18. A process for producing decorative sheets as claimed in claim 16 in which the curing inhibitor is used in conjunction with a blowing agent selected from the group consisting of sodium hydrogencarbonate, sodium borohydride, azobisisobutyronitrile, benzenesulfonyl hydrazide, and p-toluenesulfonyl hydrazide.

19. A process for producing decorative sheets as claimed in claim 12 which further comprises a process step of reheating the decorative sheet obtained after process step (5) thereby to cause the thermosetting resin at the peripheries of the concavities to be fully cured.

20. A process for producing decorative sheets as claimed in claim 19 in which the reheating step is carried out with the decorative sheet in a pressed state.

21. A process for producing decorative sheets as claimed in claim 1 in which the thermosetting resin for impregnation comprises a thermosetting resin of radical addition polymerization type.

22. A process for producing decorative sheets as claimed in claim 21 in which the thermosetting resin of radical addition polymerization type is at least one resin selected from the group consisting of diallyl phthalate resin and unsaturated polyester resins.

23. A process for producing decorative sheets as claimed in claim 21 in which the vehicle resin in the ink comprises a thermosetting resin of condensation type.

24. A process for producing decorative sheets as claimed in claim 23 in which the thermosetting resin is a resin selected from the group consisting of melamine resins, urea resins, silicone resins, phenolic resins, and epoxy resins.

25. A process for producing decorative sheets as claimed in claim 21 in which the curing inhibitor in the ink is a radical addition polymerization inhibitor.

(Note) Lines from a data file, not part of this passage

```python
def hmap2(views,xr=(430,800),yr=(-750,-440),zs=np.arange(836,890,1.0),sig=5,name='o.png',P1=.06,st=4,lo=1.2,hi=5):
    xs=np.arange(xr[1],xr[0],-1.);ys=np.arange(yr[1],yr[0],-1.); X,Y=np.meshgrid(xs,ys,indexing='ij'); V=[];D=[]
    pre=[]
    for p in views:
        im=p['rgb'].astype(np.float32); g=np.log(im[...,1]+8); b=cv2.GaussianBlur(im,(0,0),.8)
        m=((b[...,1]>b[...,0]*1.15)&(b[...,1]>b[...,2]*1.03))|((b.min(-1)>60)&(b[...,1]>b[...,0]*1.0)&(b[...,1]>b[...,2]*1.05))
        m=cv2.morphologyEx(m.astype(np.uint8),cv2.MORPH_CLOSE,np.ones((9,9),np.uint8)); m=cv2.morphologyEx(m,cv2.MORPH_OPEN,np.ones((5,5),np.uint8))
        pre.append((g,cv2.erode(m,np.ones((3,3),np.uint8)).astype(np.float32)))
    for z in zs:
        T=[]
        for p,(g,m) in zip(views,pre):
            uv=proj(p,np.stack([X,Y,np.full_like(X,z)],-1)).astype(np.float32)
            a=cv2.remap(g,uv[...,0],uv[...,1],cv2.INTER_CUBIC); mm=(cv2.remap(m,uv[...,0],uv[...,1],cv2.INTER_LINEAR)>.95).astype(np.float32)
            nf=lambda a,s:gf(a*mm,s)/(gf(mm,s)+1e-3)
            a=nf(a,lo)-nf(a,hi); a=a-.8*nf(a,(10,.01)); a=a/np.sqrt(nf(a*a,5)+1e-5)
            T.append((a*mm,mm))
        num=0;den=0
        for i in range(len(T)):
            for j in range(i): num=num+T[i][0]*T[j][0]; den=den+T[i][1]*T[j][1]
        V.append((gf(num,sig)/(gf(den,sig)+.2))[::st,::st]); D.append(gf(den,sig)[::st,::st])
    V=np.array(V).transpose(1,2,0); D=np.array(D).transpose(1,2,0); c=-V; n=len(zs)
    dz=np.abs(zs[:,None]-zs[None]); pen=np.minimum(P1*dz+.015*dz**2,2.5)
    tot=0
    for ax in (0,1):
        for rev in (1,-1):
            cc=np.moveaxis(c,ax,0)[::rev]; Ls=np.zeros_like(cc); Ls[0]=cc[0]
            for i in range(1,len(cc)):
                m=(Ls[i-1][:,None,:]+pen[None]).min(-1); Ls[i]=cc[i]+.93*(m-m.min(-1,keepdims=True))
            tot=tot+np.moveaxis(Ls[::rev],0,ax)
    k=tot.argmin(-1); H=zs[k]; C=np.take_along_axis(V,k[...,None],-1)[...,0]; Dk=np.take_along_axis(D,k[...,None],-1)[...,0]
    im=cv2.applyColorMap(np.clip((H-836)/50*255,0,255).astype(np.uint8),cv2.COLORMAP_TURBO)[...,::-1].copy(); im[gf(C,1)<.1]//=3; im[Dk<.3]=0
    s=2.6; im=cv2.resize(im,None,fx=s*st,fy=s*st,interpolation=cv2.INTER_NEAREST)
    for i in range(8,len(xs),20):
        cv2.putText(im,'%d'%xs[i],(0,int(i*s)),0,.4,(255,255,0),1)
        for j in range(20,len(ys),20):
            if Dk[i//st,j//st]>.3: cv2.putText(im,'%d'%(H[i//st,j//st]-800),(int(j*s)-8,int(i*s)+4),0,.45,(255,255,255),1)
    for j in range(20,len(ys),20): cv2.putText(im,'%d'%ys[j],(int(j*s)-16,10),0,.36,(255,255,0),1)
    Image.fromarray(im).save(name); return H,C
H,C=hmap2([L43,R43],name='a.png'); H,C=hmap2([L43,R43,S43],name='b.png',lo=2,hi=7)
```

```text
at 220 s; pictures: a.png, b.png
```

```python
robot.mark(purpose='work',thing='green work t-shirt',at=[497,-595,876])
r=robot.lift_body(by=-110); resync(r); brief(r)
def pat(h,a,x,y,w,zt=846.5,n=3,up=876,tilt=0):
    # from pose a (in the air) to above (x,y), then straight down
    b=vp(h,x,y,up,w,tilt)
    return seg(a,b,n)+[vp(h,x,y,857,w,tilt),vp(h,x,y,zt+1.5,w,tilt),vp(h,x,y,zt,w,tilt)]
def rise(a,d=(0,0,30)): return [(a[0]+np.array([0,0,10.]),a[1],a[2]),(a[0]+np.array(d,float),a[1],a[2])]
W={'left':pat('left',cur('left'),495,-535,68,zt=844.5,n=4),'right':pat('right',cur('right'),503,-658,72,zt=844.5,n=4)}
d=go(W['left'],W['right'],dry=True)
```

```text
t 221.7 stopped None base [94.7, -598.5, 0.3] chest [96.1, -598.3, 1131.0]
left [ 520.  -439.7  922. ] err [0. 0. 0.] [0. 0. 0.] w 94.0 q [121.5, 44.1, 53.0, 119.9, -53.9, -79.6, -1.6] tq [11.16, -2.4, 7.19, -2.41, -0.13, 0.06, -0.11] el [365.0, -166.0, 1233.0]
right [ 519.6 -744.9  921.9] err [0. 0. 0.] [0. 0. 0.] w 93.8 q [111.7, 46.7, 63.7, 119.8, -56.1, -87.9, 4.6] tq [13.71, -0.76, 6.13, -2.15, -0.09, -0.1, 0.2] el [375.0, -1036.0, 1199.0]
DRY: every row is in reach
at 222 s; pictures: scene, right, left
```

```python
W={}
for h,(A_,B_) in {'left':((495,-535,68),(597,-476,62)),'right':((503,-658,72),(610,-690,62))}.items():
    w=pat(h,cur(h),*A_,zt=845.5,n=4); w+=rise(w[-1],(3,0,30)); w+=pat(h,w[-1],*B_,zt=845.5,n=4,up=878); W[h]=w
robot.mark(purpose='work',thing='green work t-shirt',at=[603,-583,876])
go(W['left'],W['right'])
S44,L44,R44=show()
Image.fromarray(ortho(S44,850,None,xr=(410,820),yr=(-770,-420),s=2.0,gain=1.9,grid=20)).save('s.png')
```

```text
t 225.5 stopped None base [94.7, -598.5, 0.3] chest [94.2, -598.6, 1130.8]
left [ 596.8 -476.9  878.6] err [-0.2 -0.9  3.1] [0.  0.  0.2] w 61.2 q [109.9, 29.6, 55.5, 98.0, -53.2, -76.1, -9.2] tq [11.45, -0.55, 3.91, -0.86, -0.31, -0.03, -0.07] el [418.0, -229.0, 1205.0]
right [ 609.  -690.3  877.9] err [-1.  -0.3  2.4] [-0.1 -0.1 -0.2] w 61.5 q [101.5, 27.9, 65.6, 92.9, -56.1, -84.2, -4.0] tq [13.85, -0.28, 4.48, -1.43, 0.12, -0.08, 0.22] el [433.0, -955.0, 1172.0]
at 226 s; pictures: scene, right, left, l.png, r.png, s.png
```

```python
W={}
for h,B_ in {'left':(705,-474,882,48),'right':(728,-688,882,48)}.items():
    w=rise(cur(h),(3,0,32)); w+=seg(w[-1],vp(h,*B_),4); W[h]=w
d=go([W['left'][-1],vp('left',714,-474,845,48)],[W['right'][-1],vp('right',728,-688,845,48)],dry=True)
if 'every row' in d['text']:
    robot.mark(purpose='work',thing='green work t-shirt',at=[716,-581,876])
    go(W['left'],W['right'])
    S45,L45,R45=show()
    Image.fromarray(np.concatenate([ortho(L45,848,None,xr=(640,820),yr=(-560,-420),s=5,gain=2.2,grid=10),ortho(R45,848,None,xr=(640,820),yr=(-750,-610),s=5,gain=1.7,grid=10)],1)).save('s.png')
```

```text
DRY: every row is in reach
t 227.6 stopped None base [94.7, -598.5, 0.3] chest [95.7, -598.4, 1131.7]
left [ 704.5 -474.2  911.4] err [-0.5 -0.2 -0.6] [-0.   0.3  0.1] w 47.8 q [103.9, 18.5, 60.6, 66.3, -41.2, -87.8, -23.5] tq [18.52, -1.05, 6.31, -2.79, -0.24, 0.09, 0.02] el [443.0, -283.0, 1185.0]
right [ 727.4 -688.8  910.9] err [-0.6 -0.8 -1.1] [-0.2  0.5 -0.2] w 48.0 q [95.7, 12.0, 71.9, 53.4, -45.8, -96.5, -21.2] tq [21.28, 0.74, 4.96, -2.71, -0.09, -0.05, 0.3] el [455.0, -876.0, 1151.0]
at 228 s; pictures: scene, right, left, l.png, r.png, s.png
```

26. A process for producing decorative sheets as claimed in claim 25 in which the curing inhibitor is a member selected from the group consisting of p-benzoquinone, naphthoquinone, hydroquinone, methoquinone, methylhydroquinone, p-tert-butyl catechol, ditertiary butyl paracresol, hydroquinone monomethyl ether, copper naphthenate, phenylhydrazine hydrochloride, and trimethylbenzylammonium chloride.

27. A process for producing decorative sheets as claimed in claim 21 which further comprises, after process step (5), a process step of irradiating the decorative outer surface having concavities with radiation rays selected from ultraviolet rays and electron beams thereby to cause the thermosetting resin at the peripheries of the concavities to be fully cured.

28. A process for producing decorative sheets as claimed in claim 27 in which the decorative outer surface is thus irradiated in an inert gas atmosphere.

29. A process for producing decorative sheets as claimed in claim 27 in which the decorative outer surface is thus irradiated in a state wherein it is covered by an intimately adhering film which transmits the radiation rays but shields out air.

30. A process for producing decorative sheets as claimed in claim 27 in which an ultraviolet-ray sensitizer is added beforehand to the thermosetting resin for impregnation, and the decorative outer surface is irradiated with ultraviolet rays as the radiation rays.

31. A process for producing decorative sheets as claimed in claim 27 in which ultraviolet rays are used as the radiation rays, and the decorative outer surface is heated after process step (5) and prior to the irradiation with ultraviolet rays.

32. A process for producing decorative sheets as claimed in claim 31 in which the decorative outer surface is heated by irradiation thereof with infrared rays.